Entreprise. Aux origines de la révolution Amazon



Depuis son lancement en 1994, Amazon, l’entreprise créée par Jeff Bezos, a impulsé de nouveaux modes de consommation. Mais à quel prix ? The Seattle Times, quotidien de la ville où se trouve le siège du géant, dresse un bilan contrasté.

Il y a vingt ans, en mai 1997, Amazon entrait en Bourse, au prix initial de 18 dollars. En 1994, Jeff Bezos avait d’abord fondé le site nommé Cadabra.com, depuis la maison qu’il louait à Bellevue [une ville en banlieue de Seattle], avant d’emménager dans une copropriété du quartier de SoDo.
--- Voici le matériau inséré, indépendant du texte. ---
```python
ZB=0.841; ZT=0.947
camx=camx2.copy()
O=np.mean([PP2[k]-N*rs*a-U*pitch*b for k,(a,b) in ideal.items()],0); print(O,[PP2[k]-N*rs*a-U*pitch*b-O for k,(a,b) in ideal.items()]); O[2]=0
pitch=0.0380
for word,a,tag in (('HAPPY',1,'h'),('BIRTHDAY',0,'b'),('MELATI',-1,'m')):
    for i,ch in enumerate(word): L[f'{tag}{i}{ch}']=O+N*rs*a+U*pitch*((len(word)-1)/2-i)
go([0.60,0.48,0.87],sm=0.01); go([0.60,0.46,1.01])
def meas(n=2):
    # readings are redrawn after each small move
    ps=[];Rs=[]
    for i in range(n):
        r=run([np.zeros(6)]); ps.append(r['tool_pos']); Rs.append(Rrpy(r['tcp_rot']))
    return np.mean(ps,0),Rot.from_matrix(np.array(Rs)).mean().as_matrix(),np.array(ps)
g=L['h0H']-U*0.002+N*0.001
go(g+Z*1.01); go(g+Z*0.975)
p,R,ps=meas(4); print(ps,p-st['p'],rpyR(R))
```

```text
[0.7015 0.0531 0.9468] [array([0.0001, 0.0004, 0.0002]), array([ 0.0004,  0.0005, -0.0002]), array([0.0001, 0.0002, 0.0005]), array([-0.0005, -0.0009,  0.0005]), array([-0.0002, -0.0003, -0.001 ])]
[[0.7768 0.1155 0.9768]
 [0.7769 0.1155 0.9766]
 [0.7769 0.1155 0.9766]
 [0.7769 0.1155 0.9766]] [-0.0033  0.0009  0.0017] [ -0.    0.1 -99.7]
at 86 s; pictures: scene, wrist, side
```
À l’issue de la première journée de transactions, le père d’Amazon pesait déjà 290 millions de dollars.

Si vous aviez eu vent de l’offre publique, votre investissement de 10 000 dollars vaudrait aujourd’hui près de 5 millions.

Andrew Ross Sorkin, chroniqueur financier au New York Times connu pour ses flatteries envers les riches et les puissants, ne tarit pas d’éloges sur Jeff Bezos : “Depuis vingt ans, les sceptiques ont passé leur temps à calomnier le fondateur d’Amazon, Jeff Bezos, et à tenter d’anticiper ses décisions. Il a été taxé de ‘monopoliste’, d’‘ennemi numéro un de la littérature’, de ‘fraudeur fiscal international’, de patron invivable et impitoyable et – plus d’une fois – de ‘Lex Luthor’ [ennemi juré de Superman]. En fait, Jeff Bezos peut légitimement se vanter d’avoir changé notre mode de vie.”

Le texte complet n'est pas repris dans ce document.